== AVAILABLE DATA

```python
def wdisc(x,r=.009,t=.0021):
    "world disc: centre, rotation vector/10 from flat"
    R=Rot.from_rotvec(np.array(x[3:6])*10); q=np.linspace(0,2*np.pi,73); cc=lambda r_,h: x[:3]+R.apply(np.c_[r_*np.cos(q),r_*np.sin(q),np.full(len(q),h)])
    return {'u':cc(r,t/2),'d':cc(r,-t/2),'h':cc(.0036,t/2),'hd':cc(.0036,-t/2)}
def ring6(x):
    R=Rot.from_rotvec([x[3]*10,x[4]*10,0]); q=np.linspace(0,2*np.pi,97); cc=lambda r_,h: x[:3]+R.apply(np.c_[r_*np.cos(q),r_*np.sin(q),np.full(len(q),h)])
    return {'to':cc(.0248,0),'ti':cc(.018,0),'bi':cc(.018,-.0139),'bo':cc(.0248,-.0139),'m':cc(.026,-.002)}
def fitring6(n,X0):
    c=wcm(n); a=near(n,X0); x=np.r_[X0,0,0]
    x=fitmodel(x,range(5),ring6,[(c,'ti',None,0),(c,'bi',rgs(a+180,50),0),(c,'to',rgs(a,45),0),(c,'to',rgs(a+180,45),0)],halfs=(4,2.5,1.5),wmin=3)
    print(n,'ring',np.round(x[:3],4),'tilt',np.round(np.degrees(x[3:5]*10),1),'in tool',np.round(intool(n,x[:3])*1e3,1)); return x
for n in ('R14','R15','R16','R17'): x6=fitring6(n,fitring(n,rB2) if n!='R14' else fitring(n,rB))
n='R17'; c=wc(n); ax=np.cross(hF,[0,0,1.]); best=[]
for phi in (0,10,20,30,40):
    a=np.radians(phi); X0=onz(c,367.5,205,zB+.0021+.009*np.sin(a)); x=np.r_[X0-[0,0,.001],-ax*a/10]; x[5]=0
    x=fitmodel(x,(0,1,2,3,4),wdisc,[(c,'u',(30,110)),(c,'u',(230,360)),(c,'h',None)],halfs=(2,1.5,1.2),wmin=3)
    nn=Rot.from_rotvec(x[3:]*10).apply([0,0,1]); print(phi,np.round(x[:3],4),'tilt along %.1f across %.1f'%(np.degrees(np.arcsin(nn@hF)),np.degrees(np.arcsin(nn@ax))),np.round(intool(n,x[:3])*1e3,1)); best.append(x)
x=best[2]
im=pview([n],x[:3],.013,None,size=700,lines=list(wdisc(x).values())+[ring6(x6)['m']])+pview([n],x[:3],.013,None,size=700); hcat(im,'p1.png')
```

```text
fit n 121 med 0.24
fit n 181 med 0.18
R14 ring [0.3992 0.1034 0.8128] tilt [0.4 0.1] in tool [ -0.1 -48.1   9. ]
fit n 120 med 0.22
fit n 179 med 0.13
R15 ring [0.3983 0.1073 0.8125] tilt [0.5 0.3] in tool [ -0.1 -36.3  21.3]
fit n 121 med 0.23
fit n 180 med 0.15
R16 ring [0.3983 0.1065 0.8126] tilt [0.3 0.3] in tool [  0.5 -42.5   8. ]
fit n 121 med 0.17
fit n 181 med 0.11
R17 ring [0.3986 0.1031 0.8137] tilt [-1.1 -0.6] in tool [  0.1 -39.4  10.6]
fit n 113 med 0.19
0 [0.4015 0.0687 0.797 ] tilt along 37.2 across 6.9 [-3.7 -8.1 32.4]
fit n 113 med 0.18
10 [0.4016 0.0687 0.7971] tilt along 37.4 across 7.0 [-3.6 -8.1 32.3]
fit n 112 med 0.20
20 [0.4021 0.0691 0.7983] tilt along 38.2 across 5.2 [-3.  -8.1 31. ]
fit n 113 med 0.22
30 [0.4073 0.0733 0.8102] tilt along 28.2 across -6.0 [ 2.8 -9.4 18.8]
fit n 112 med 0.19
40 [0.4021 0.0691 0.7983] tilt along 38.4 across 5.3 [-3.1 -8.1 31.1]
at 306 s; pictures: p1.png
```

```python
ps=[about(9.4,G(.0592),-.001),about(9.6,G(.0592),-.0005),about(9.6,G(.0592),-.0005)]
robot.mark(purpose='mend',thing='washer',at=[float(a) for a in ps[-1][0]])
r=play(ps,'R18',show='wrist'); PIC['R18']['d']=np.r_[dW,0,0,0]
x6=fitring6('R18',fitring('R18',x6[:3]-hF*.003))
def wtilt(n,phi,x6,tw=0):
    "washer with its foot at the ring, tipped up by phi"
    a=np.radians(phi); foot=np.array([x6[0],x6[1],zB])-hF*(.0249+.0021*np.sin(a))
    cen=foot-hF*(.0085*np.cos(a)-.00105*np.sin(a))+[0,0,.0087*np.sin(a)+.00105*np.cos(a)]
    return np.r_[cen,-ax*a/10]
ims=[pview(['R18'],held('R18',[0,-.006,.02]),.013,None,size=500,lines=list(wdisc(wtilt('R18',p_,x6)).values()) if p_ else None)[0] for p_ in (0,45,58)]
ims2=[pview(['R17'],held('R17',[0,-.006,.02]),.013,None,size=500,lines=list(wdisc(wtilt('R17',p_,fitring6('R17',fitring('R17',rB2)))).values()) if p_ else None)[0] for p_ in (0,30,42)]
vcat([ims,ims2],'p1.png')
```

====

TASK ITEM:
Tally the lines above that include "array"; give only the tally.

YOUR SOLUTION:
2